А вскоре ей стало не до переживаний об отношениях с Виктором.
Она словно снова оказалась на третьем курсе, такой большой стала нагрузка. Близились СОВы, и она готовилась всё свободное время, а вместе с тем нужно было поддерживать занятия ОД, помогать готовиться Гарри и Рону, вечером заниматься окклюменцией, пытаясь повторить достижение Шерлока…
Удивительно, но она почти забыла и о Том-кого-нельзя-называть, и о грядущей войне.
Но война слишком остро и болезненно напомнила о себе.
Дружбы не существует. Глава 17
Гермиона сильно изменилась за прошедшие полгода. Возможно, кто-то и не обратил бы внимания на заострившиеся черты лица, темные круги под глазами и обгрызенные под корень (опять!) ногти, но только не Шерлок. Поэтому вместо приветствия он спросил:
— И что у тебя произошло?
Гермиона приоткрыла рот, потом закрыла. Открыла снова, подбирая слова или выбирая, какую из плохих новостей сообщить первой. Потом сглотнула и сказала как-то слишком спокойно:
— Волдеморт перешел в открытое наступление. И Сириус мертв.

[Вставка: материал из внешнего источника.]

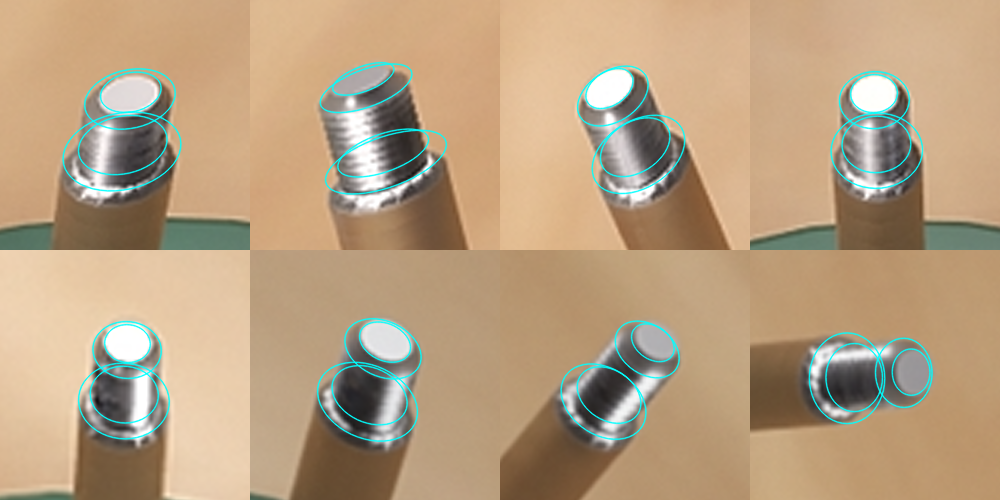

— Понятно, — кивнул Шерлок и уже хотел было похвалить Гермиону за то, что она наконец-то научилась абстрагироваться от эмоций, как он шмыгнула носом и кинулась ему на шею, уткнулась лицом куда-то под мышку и зарыдала. Это было мокро и слишком… Слишком близко, Шерлок ненавидел, когда его кто-то трогает, даже Гермиона. Он повел плечом, чтобы отстраниться, но Гермиона судорожно вцепилась в его рубашку, и он решил подождать — когда она прекратит рыдать, отодвинуть ее в сторону будет куда проще и явно безопасней для рубашки. Он сжал зубы и велел себе немного потерпеть.
К счастью, фонтан слез выключился быстро — Гермиона отстранилась, тыльной стороной ладони стерла слезы и попыталась улыбнуться.
— Прости, я опять это делаю, — сказала она. Шерлок согласился:
— Да. Отвратительная привычка. И грызть ногти, кстати, тоже.
Гермиона покраснела, посмотрела на свои руки и ответила:
— Просто были экзамены, я нервничала.
— Ты сдала все на высшие баллы, хотя и вытрепала своим друзьям кучу нервов в процессе. Очевидно.
Шерлок махнул рукой и направился к дому. Гермиона последовала за ним.
— Гермиона, дорогая! — воскликнула мама, и тут же нахмурилась: — ты плакала? Шерлок!
Шерлок закатил глаза — вот почему он предпочитал заходить в дом через окно.
— Я здесь не причем, — ответил он.
— Это так! — быстро добавила Гермиона. — Просто…
Мама, игнорируя все возражения Шерлока, усадила Гермиону за стол и налила им обоим по чашке чая, себе сделала кофе и тоже присоединилась к ним.
— Как твоя учеба, милая? — спросила она.
— Да, мам, прекрасно. Как Гермиона, так «милая», а как Шерлок, так «что ты опять натворил», — буркнул он, искренне надеясь, что за излишнюю разговорчивость его удалят из-за стола, и он будет избавлен от участия в этом чаепитии.